演者: 慶應義塾大学医学部解剖学教室 仲嶋一範 先生

 大脳皮質の神経細胞は、脳室面近くで誕生し、辺縁帯直下へと移動した後、誕生時期をほぼ共通にする細胞同士が集合して、脳表面に平行な6 層からなる多層構造(皮質板)を形成する。この際、遅生まれの神経細胞は早生まれの細胞を乗り越えて辺縁帯直下で移動を終えるため、最終的にinside-out様式で層構造が形成される。辺縁帯に存在するCajal Retzius細胞から細胞外に分泌されるリーリンが欠損するリーラーマウスでは、層構造が全体として逆転するという大きな表現型を呈するため、1995年にリーリンが発見されて以来多くの研究者の興味を引き、様々な生化学的経路が報告されてきた。しかしながら、リーリン発見から長年経過した現在でも、その生物学的な機能、すなわち移動神経細胞に対していかなる変化を引き起こすことによって正常な層形成を実現するのかは未解決のままである。

 リーリンは、脳室面から移動してきた細胞の「移動停止シグナル」と考えるのが一般的であったが、最近我々は、リーリンがin vivoにおいて細胞の凝集を誘導することを見いだした。興味深いことに、細胞はリーリンが異所的に局在する部分に向かって放射状に配列するとともに、樹状突起を中心部に向かって発達させること、さらに、その中心部(リーリン存在部位)からは細胞体が排除されてしまうことを見いだした。また、後輩の神経細胞は先輩の神経細胞を乗り越えて中心部近くまで進入して停止することもわかった。すなわち、その様子は、辺縁帯におけるリーリンと、その直下で移動を終える正常細胞の挙動との関係に酷似していた。この結果は、リーリンは単純な「移動停止シグナル」ではないことを示唆するとともに、辺縁帯直下におけるinside-out様式での細胞配置や樹状突起形成を引き起こすためにはリーリンという単一分子の作用で十分であり、脳表面の他の構造は不要であることを強く示唆する。

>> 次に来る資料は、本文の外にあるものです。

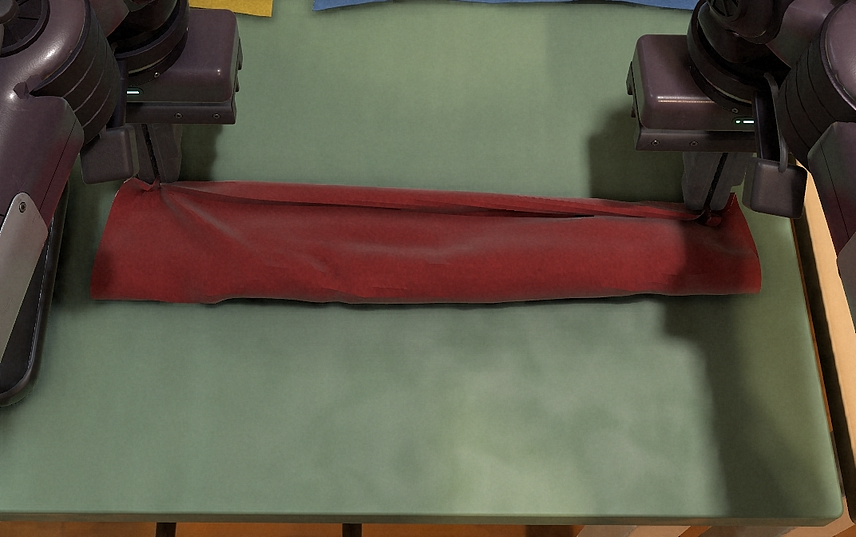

そこで次に、リーリンが本来産生される辺縁帯の直下において同様の細胞凝集がみられるか検討した。その結果、移動を終えたばかりの未熟な神経細胞が皮質板最表層に帯状に密に配列していることを見いだし、primitive cortical zone (PCZ)と命名した。放射状グリア線維を足場として移動(locomotion)してきた細胞は、先導突起の先端が辺縁帯に到達すると、先端部をアンカリングさせて突起を短縮し細胞体を一気に皮質板最表層にまで持ち上げるterminal translocationと呼ばれる移動様式に変換するが、我々は、ちょうどPCZの直下に到達した細胞が移動様式を変換し、terminal translocationを起こしてPCZ内を通過していくことを見いだした。そして、このterminal translocationが正常に起こることが、最終的なinside-out様式での層形成にとって極めて重要であることを明らかにした。さらに、この移動様式の変換をリーリンが制御しており、integrinαβを細胞内から活性化し、terminal translocationを引き起こすことがわかってきた。

 本セミナーでは、リーリンの機能を中心に大脳皮質の構造が作られるしくみについて議論したい。